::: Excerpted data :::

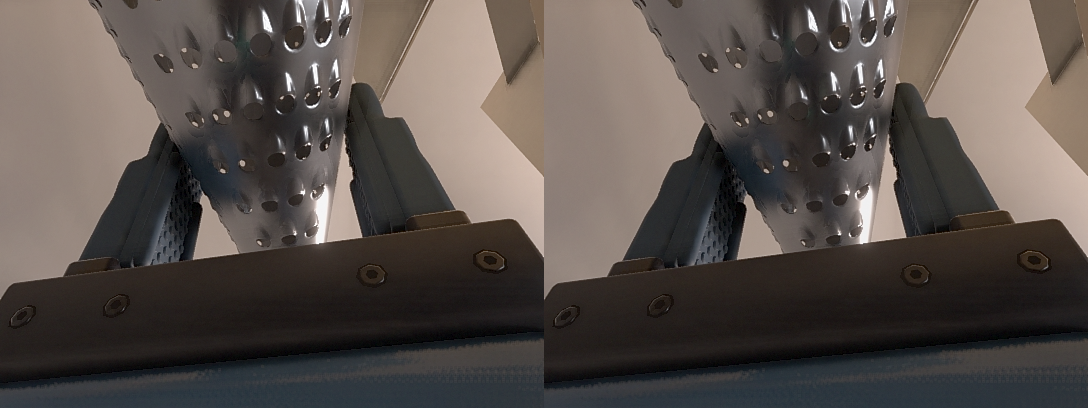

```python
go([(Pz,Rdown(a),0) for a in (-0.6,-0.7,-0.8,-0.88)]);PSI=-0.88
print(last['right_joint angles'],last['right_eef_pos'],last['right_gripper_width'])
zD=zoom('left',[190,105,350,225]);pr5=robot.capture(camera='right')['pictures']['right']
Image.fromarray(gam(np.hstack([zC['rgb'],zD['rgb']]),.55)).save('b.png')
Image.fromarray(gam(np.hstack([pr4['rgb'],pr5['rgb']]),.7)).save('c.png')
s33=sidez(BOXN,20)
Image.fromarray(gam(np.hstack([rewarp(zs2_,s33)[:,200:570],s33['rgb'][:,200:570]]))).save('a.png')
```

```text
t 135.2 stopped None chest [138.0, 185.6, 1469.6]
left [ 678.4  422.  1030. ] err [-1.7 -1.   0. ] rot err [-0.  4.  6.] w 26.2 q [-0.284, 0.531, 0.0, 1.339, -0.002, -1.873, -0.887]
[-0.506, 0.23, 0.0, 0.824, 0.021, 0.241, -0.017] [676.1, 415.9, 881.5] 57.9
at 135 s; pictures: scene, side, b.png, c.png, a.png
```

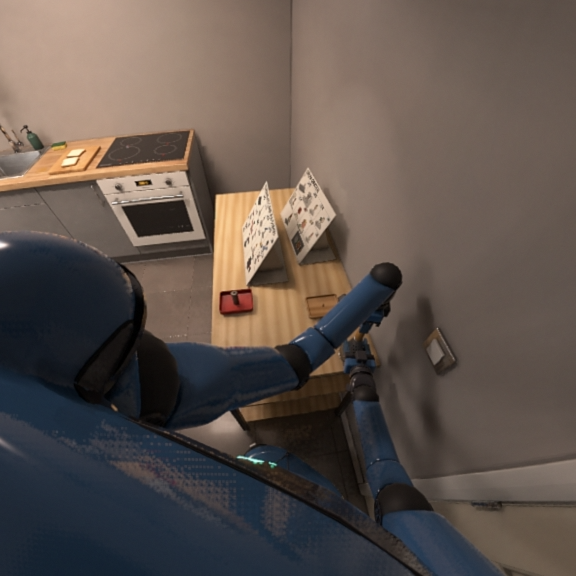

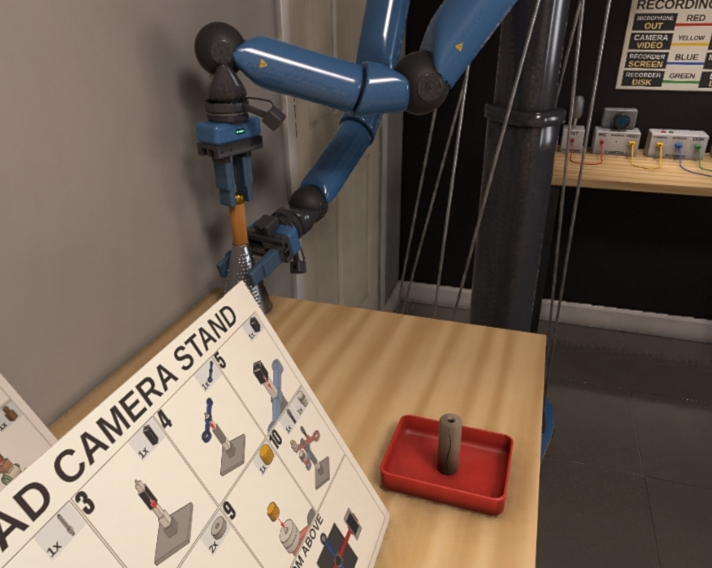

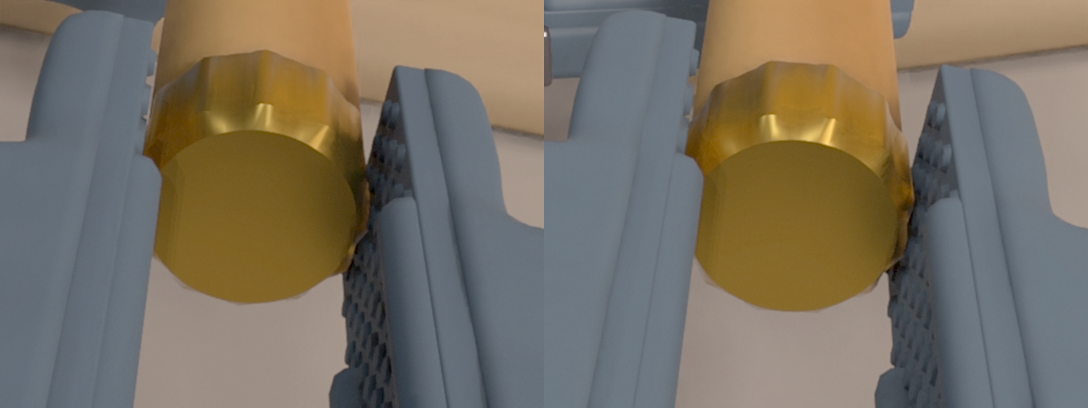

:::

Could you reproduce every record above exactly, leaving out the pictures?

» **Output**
```python
go([(Pz,Rdown(a),0) for a in (-0.6,-0.7,-0.8,-0.88)]);PSI=-0.88
print(last['right_joint angles'],last['right_eef_pos'],last['right_gripper_width'])
zD=zoom('left',[190,105,350,225]);pr5=robot.capture(camera='right')['pictures']['right']
Image.fromarray(gam(np.hstack([zC['rgb'],zD['rgb']]),.55)).save('b.png')
Image.fromarray(gam(np.hstack([pr4['rgb'],pr5['rgb']]),.7)).save('c.png')
s33=sidez(BOXN,20)
Image.fromarray(gam(np.hstack([rewarp(zs2_,s33)[:,200:570],s33['rgb'][:,200:570]]))).save('a.png')
```

```text
t 135.2 stopped None chest [138.0, 185.6, 1469.6]
left [ 678.4  422.  1030. ] err [-1.7 -1.   0. ] rot err [-0.  4.  6.] w 26.2 q [-0.284, 0.531, 0.0, 1.339, -0.002, -1.873, -0.887]
[-0.506, 0.23, 0.0, 0.824, 0.021, 0.241, -0.017] [676.1, 415.9, 881.5] 57.9
at 135 s; pictures: scene, side, b.png, c.png, a.png
```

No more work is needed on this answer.